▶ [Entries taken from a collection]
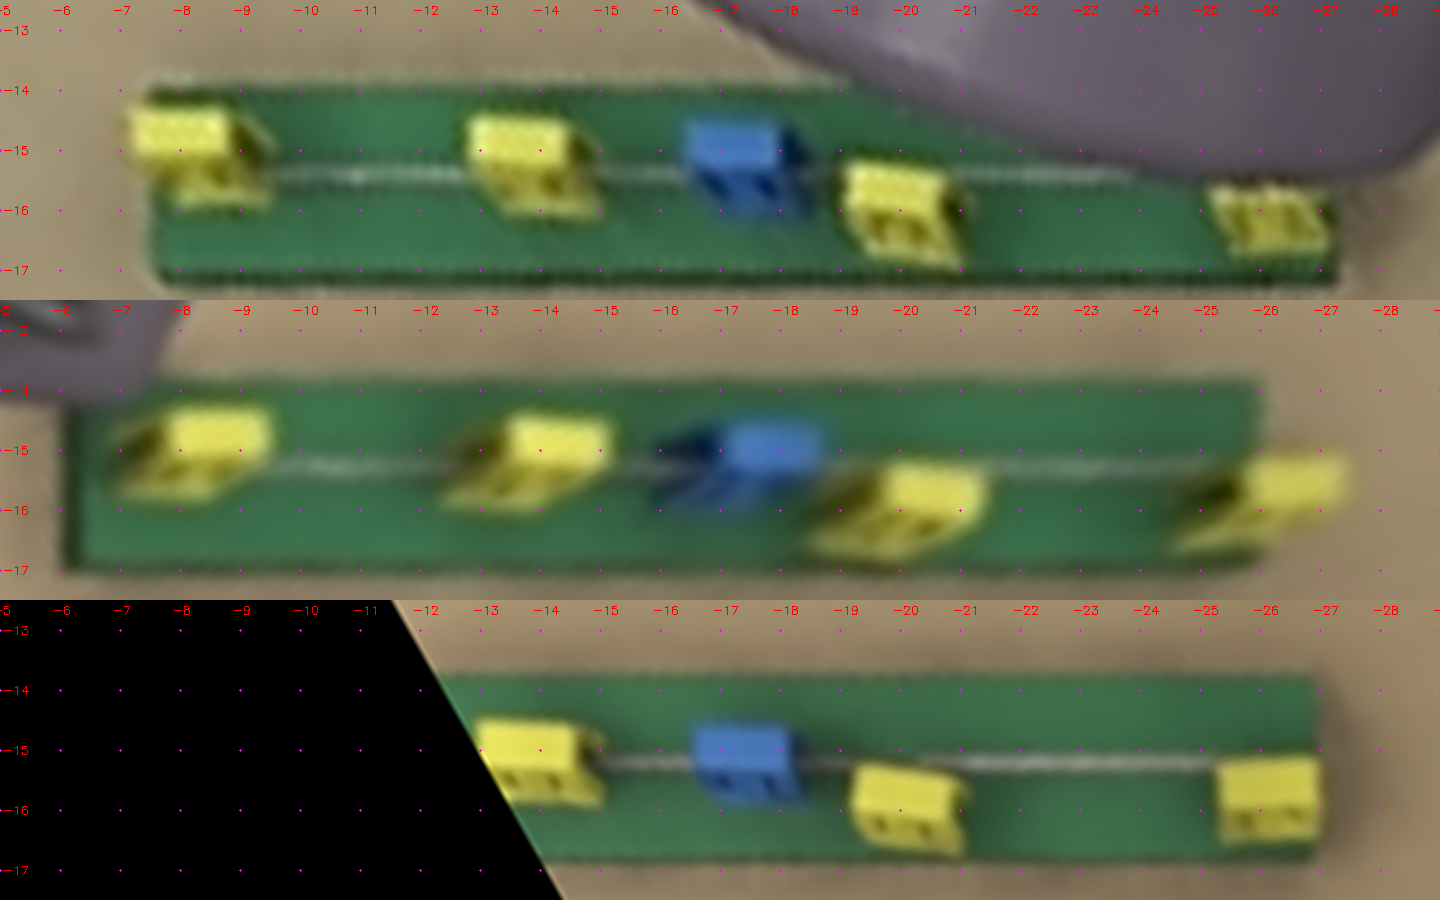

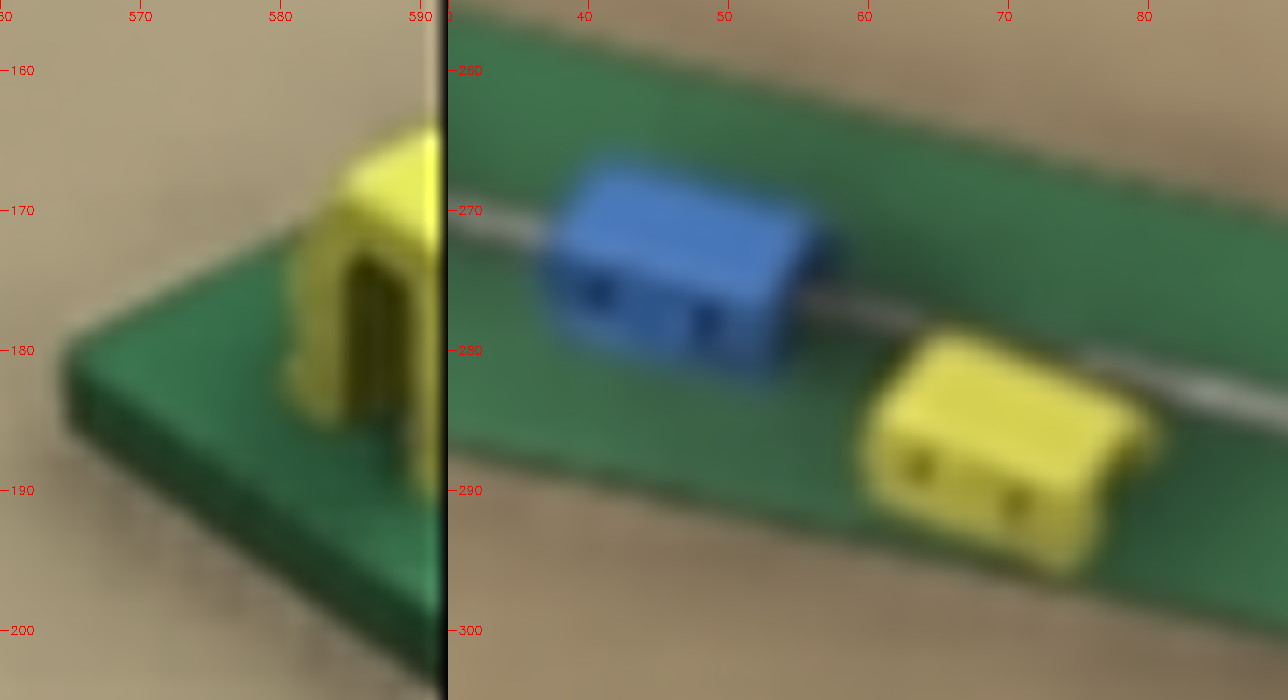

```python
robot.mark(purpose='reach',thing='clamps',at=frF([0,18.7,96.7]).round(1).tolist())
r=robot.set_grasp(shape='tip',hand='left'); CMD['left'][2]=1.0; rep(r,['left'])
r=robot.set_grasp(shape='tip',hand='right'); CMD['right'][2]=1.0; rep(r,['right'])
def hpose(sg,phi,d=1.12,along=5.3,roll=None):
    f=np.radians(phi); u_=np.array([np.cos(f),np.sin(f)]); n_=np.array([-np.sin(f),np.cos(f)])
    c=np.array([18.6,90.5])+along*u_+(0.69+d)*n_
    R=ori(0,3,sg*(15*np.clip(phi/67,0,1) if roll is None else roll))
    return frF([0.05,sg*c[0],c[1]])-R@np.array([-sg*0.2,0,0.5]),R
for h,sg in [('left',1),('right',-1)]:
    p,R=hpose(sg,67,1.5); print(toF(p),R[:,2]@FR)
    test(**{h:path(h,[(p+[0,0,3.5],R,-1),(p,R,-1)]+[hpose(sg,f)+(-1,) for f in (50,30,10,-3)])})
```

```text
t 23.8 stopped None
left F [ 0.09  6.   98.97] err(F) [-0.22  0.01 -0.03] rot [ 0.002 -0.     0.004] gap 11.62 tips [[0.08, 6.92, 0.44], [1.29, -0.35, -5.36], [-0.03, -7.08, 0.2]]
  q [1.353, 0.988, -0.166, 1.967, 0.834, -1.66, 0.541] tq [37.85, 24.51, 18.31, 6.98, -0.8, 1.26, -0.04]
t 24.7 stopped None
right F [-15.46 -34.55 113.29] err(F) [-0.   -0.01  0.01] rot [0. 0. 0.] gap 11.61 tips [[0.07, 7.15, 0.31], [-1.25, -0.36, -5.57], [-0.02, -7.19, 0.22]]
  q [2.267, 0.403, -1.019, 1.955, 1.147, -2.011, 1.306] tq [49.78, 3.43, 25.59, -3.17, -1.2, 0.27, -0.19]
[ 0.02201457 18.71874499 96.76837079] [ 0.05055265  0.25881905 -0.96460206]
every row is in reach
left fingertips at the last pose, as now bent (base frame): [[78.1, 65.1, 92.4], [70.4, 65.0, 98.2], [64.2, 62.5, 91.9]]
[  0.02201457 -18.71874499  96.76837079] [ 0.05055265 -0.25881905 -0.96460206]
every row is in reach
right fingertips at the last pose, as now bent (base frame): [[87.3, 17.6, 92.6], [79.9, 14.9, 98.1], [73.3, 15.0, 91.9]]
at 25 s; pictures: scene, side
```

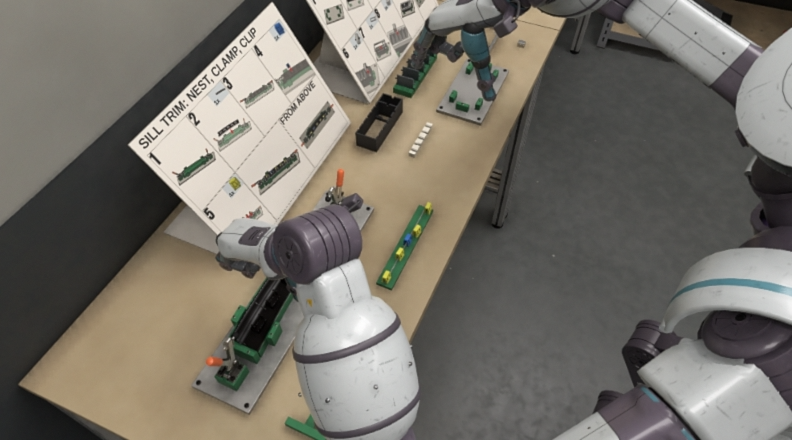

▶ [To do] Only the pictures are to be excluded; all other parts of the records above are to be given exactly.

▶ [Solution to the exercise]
```python
robot.mark(purpose='reach',thing='clamps',at=frF([0,18.7,96.7]).round(1).tolist())
r=robot.set_grasp(shape='tip',hand='left'); CMD['left'][2]=1.0; rep(r,['left'])
r=robot.set_grasp(shape='tip',hand='right'); CMD['right'][2]=1.0; rep(r,['right'])
def hpose(sg,phi,d=1.12,along=5.3,roll=None):
    f=np.radians(phi); u_=np.array([np.cos(f),np.sin(f)]); n_=np.array([-np.sin(f),np.cos(f)])
    c=np.array([18.6,90.5])+along*u_+(0.69+d)*n_
    R=ori(0,3,sg*(15*np.clip(phi/67,0,1) if roll is None else roll))
    return frF([0.05,sg*c[0],c[1]])-R@np.array([-sg*0.2,0,0.5]),R
for h,sg in [('left',1),('right',-1)]:
    p,R=hpose(sg,67,1.5); print(toF(p),R[:,2]@FR)
    test(**{h:path(h,[(p+[0,0,3.5],R,-1),(p,R,-1)]+[hpose(sg,f)+(-1,) for f in (50,30,10,-3)])})
```

```text
t 23.8 stopped None
left F [ 0.09  6.   98.97] err(F) [-0.22  0.01 -0.03] rot [ 0.002 -0.     0.004] gap 11.62 tips [[0.08, 6.92, 0.44], [1.29, -0.35, -5.36], [-0.03, -7.08, 0.2]]
  q [1.353, 0.988, -0.166, 1.967, 0.834, -1.66, 0.541] tq [37.85, 24.51, 18.31, 6.98, -0.8, 1.26, -0.04]
t 24.7 stopped None
right F [-15.46 -34.55 113.29] err(F) [-0.   -0.01  0.01] rot [0. 0. 0.] gap 11.61 tips [[0.07, 7.15, 0.31], [-1.25, -0.36, -5.57], [-0.02, -7.19, 0.22]]
  q [2.267, 0.403, -1.019, 1.955, 1.147, -2.011, 1.306] tq [49.78, 3.43, 25.59, -3.17, -1.2, 0.27, -0.19]
[ 0.02201457 18.71874499 96.76837079] [ 0.05055265  0.25881905 -0.96460206]
every row is in reach
left fingertips at the last pose, as now bent (base frame): [[78.1, 65.1, 92.4], [70.4, 65.0, 98.2], [64.2, 62.5, 91.9]]
[  0.02201457 -18.71874499  96.76837079] [ 0.05055265 -0.25881905 -0.96460206]
every row is in reach
right fingertips at the last pose, as now bent (base frame): [[87.3, 17.6, 92.6], [79.9, 14.9, 98.1], [73.3, 15.0, 91.9]]
at 25 s; pictures: scene, side
```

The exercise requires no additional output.